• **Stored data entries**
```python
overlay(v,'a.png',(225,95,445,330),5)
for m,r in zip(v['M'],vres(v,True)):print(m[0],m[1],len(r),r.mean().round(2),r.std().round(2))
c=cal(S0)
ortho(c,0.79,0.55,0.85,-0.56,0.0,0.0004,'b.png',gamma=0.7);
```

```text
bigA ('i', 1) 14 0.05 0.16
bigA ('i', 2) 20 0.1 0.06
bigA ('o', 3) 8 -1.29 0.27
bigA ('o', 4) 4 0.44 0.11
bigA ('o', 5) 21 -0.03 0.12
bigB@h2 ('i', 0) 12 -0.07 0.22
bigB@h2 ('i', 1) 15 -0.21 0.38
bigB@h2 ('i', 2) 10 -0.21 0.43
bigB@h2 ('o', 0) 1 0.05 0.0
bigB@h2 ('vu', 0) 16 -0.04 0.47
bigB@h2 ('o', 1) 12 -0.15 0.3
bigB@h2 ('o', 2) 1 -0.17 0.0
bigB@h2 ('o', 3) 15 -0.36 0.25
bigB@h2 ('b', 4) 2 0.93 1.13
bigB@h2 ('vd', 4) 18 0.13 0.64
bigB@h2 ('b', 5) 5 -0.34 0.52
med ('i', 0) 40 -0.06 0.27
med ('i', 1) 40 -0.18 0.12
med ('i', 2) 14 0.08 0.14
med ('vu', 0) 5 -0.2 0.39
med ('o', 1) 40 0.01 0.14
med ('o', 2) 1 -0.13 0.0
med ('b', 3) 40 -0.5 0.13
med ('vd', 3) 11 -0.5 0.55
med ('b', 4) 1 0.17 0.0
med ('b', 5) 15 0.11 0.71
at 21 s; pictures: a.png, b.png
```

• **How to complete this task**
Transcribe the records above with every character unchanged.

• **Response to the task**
```python
overlay(v,'a.png',(225,95,445,330),5)
for m,r in zip(v['M'],vres(v,True)):print(m[0],m[1],len(r),r.mean().round(2),r.std().round(2))
c=cal(S0)
ortho(c,0.79,0.55,0.85,-0.56,0.0,0.0004,'b.png',gamma=0.7);
```

```text
bigA ('i', 1) 14 0.05 0.16
bigA ('i', 2) 20 0.1 0.06
bigA ('o', 3) 8 -1.29 0.27
bigA ('o', 4) 4 0.44 0.11
bigA ('o', 5) 21 -0.03 0.12
bigB@h2 ('i', 0) 12 -0.07 0.22
bigB@h2 ('i', 1) 15 -0.21 0.38
bigB@h2 ('i', 2) 10 -0.21 0.43
bigB@h2 ('o', 0) 1 0.05 0.0
bigB@h2 ('vu', 0) 16 -0.04 0.47
bigB@h2 ('o', 1) 12 -0.15 0.3
bigB@h2 ('o', 2) 1 -0.17 0.0
bigB@h2 ('o', 3) 15 -0.36 0.25
bigB@h2 ('b', 4) 2 0.93 1.13
bigB@h2 ('vd', 4) 18 0.13 0.64
bigB@h2 ('b', 5) 5 -0.34 0.52
med ('i', 0) 40 -0.06 0.27
med ('i', 1) 40 -0.18 0.12
med ('i', 2) 14 0.08 0.14
med ('vu', 0) 5 -0.2 0.39
med ('o', 1) 40 0.01 0.14
med ('o', 2) 1 -0.13 0.0
med ('b', 3) 40 -0.5 0.13
med ('vd', 3) 11 -0.5 0.55
med ('b', 4) 1 0.17 0.0
med ('b', 5) 15 0.11 0.71
at 21 s; pictures: a.png, b.png
```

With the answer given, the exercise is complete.